A timely book containing foundations and current research directions on emotion recognition by facial expression, voice, gesture and biopotential signals

This book provides a comprehensive examination of the research methodology of different modalities of emotion recognition. Key topics of discussion include facial expression, voice and biopotential signal-based emotion recognition. Special emphasis is given to feature selection, feature reduction, classifier design and multi-modal fusion to improve performance of emotion-classifiers.

Written by several experts, the book includes several tools and techniques, including dynamic Bayesian networks, neural nets, hidden Markov model, rough sets, type-2 fuzzy sets, support vector machines and their applications in emotion recognition by different modalities. The book ends with a discussion on emotion recognition in automotive fields to determine stress and anger of the drivers, responsible for degradation of their performance and driving-ability.

There is an increasing demand of emotion recognition in diverse fields, including psycho-therapy, bio-medicine and security in government, public and private agencies. The importance of emotion recognition has been given priority by industries including Hewlett Packard in the design and development of the next generation human-computer interface (HCI) systems.

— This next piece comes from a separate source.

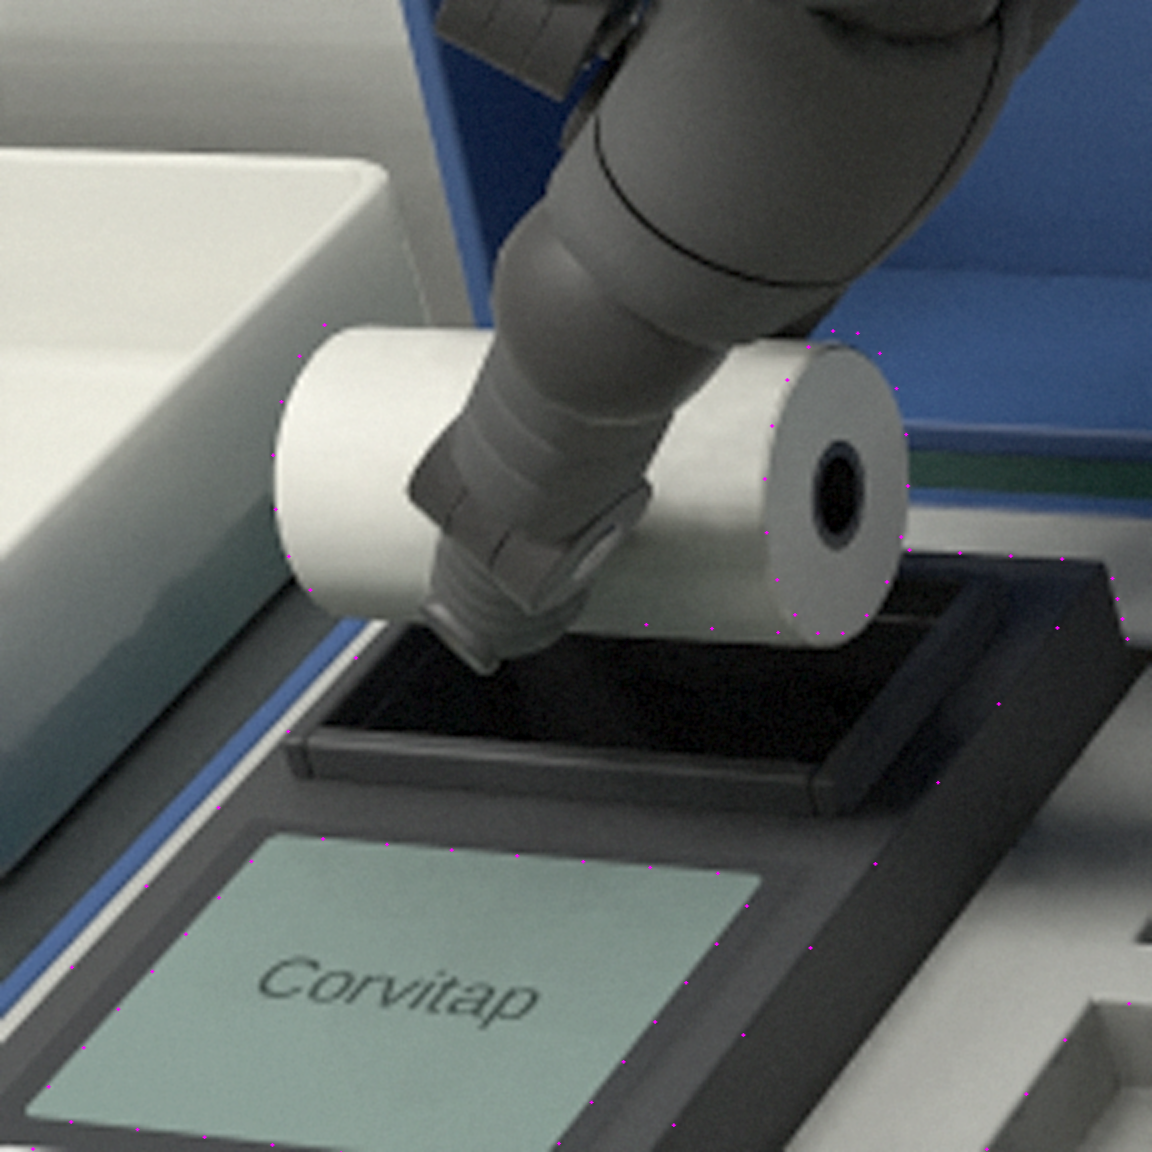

Emotion Recognition: A Pattern Analysis Approach would be of great interest to researchers, graduate students and practitioners, as the book

  • Offers both foundations and advances on emotion recognition in a single volume
  • Provides a thorough and insightful introduction to the subject by utilizing computational tools of diverse domains
  • Inspires young researchers to prepare themselves for their own research
  • Demonstrates direction of future research through new technologies, such as Microsoft Kinect, EEG systems etc.

商品描述(中文翻譯)

這本書提供了關於情緒辨識的基礎和當前研究方向,包括面部表情、聲音、手勢和生物電位信號。書中詳細探討了不同情緒辨識模式的研究方法論,重點討論了基於面部表情、聲音和生物電位信號的情緒辨識。特別強調了特徵選擇、特徵降維、分類器設計和多模態融合等方法,以提高情緒分類器的性能。

本書由多位專家撰寫,介紹了多種工具和技術,包括動態貝葉斯網絡、神經網絡、隱馬爾可夫模型、粗糙集、二階模糊集、支持向量機等在不同模式下的情緒辨識應用。書末還討論了在汽車領域中的情緒辨識,以確定駕駛員的壓力和憤怒,這些情緒可能會降低他們的表現和駕駛能力。

情緒辨識在心理治療、生物醫學和政府、公共和私營機構的安全等各個領域中需求日益增加。情緒辨識的重要性已經被包括惠普在內的行業給予了優先考慮,並在設計和開發下一代人機界面(HCI)系統中得到應用。

《情緒辨識:一種模式分析方法》對研究人員、研究生和從業人員非常有興趣,因為本書:

- 在一本書中提供了情緒辨識的基礎和進展
- 利用不同領域的計算工具,提供了深入而有見地的介紹
- 激勵年輕研究人員為自己的研究做好準備
- 通過新技術(如微軟Kinect、腦電圖系統等)展示了未來研究的方向。